Jackie and Myra, my thoughts are with you. I'm 62, been suffering for 49 yrs, and feel my life is over too. Somehow we have to find strength from somewhere to carry on but very difficult with virtually no support down here on the south coast. Mental health system has been cut to the bone and if you are lucky enough to have a CPN Jackie, hang onto her for dear life as she's your link to getting further help. Never feel guilty if she thinks you haven't improved ... she's not walking in your shoes and should be on your side. Had to wait 7 months last year to see a second psychiatrist after 1st one was so useless I had to laugh at his unprofessionalism - totally unreal for someone to come to your house, just stare out the window (in a pair of shorts) and tell someone who'd just had a hip replacement to walk everyday to an off licence (er where?!) as if I was an alcolholic. Put me on a drug Pregabalin for anxiety (very bad side effects) and changed my ad to venlafaxine from sertraline (been on for over 15 yrs). Felt like just another name to cross off the list and on to the next poor soul. 2nd psychiatrist put me on mirtazapine as well as the venlafaxine - often go for 24 hrs with no sleep (not good) and hate taking sleeping pills. Also take 5mg diazepam when I have to because lorazepam (ativan) is a much stronger tranq and highly addictive if you abuse it (know from experience). Have weaned myself off the mirtazapine as felt like a zombie and it's well known as a weight gainer, like olanzapine and ametryptaline and if your unlucky enough to have mobility issues then you really have to way up the pros and cons. I would do anything to be able to walk my dog over the downs again with no pain.

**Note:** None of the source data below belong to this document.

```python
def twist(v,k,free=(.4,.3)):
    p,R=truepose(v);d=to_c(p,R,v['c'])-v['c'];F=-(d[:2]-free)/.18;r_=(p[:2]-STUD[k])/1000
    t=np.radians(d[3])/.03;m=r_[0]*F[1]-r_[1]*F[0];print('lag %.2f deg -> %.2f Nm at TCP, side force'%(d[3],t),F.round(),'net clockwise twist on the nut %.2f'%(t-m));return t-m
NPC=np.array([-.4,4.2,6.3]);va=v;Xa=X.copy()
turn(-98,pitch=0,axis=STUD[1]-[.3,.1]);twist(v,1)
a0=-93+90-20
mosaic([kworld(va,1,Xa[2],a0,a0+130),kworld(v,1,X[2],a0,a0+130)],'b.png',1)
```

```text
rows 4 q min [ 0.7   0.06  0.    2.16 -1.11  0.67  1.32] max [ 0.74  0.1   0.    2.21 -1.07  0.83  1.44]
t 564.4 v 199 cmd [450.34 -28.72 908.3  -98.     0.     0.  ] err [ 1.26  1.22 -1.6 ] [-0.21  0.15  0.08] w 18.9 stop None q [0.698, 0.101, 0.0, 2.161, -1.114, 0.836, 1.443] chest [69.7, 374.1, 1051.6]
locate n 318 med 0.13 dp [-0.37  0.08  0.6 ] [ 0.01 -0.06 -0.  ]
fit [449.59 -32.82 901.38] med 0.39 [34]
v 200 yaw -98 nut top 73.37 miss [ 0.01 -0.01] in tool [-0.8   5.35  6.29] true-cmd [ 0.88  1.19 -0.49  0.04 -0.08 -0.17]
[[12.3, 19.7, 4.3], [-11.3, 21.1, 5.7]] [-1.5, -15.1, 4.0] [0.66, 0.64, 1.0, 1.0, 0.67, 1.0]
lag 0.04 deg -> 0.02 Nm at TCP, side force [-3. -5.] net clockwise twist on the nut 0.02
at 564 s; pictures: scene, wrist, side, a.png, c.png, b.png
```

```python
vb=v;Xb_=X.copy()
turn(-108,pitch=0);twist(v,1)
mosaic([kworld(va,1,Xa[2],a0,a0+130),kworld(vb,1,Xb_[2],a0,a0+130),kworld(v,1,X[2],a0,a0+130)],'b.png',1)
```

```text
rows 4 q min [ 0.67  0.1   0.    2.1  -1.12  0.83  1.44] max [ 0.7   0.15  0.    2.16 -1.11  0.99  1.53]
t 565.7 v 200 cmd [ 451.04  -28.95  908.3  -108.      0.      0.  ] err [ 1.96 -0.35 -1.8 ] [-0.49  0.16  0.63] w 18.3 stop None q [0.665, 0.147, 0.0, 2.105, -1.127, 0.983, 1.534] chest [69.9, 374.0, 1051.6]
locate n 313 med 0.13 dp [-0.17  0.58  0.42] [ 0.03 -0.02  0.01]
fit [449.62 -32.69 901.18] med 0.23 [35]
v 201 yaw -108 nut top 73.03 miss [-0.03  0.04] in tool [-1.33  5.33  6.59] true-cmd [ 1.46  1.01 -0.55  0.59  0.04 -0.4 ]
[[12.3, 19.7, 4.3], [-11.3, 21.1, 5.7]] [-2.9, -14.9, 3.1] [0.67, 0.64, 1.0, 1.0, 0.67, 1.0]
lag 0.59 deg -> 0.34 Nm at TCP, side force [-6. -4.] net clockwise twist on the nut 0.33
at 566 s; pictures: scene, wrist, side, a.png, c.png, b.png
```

Hope you don't mind my butting into your conversation but it really touched a raw nerve. Am sitting here with a blown up tree trunk leg after a knee replacement and now have a great DVT to try and get rid of. Hugs and love to the pair of you ... we WILL fight on xx

darkshadow profile image
darkshadow

Hello, scraggybird. Of course I don't mind you joining in the conversation. We must all stick together.You've had a long time of struggle and have found out the hard way about side effects.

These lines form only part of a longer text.